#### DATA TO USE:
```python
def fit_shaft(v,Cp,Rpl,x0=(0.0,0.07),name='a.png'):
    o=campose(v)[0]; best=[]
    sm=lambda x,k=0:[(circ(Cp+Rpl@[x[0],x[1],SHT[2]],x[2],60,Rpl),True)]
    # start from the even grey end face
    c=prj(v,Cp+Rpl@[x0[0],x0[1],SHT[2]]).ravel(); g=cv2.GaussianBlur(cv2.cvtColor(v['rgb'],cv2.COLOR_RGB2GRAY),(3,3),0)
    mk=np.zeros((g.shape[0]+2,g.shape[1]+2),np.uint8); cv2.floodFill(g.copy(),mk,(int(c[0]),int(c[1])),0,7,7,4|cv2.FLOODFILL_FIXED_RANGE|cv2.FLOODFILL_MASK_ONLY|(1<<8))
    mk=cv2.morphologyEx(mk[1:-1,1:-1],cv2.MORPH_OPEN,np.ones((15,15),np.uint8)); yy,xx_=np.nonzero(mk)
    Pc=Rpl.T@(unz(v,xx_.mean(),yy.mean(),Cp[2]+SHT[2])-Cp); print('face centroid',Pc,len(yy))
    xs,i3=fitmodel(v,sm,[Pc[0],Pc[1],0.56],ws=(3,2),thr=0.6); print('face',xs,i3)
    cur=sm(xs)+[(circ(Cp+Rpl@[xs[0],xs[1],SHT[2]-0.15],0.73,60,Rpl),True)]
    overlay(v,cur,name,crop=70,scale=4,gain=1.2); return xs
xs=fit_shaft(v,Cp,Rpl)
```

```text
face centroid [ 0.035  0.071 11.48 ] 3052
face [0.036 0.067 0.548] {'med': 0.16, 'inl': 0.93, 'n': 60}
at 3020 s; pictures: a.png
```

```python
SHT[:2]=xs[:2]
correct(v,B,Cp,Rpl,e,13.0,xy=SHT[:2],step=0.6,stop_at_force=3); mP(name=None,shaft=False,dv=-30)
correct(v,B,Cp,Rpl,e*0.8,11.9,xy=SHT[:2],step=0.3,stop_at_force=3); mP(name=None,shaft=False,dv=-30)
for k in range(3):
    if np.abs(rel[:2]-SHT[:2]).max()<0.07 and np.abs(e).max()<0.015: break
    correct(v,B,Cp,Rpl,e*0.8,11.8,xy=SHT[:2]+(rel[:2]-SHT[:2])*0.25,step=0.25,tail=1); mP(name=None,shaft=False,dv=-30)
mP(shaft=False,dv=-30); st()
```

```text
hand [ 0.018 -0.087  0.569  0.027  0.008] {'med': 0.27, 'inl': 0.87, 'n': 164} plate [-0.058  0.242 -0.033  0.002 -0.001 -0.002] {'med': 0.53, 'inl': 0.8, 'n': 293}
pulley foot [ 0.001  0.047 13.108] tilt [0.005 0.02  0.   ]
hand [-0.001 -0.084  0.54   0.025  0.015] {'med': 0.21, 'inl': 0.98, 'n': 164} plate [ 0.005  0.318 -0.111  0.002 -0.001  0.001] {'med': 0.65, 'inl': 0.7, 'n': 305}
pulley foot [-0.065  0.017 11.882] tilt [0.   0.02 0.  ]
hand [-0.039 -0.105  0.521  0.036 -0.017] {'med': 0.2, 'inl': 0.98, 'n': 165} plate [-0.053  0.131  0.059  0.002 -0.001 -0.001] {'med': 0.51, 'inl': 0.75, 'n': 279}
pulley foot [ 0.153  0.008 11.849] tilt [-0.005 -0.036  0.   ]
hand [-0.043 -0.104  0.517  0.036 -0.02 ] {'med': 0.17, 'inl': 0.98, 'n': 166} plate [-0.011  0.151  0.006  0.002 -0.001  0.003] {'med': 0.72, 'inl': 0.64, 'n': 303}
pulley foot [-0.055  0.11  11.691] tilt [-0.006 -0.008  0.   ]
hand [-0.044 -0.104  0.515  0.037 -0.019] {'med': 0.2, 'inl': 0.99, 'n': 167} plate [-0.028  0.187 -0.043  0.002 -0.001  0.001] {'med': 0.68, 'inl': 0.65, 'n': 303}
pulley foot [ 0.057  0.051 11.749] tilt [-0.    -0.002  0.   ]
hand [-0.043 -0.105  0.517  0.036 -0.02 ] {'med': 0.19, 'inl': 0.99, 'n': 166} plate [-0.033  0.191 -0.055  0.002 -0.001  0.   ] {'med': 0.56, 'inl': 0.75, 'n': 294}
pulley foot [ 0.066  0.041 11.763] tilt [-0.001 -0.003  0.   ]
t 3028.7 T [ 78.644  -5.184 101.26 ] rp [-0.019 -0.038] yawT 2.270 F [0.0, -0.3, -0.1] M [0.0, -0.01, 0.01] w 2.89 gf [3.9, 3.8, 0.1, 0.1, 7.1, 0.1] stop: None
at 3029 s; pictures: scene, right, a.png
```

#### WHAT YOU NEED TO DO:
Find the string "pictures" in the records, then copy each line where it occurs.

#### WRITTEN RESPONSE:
at 3020 s; pictures: a.png
at 3029 s; pictures: scene, right, a.png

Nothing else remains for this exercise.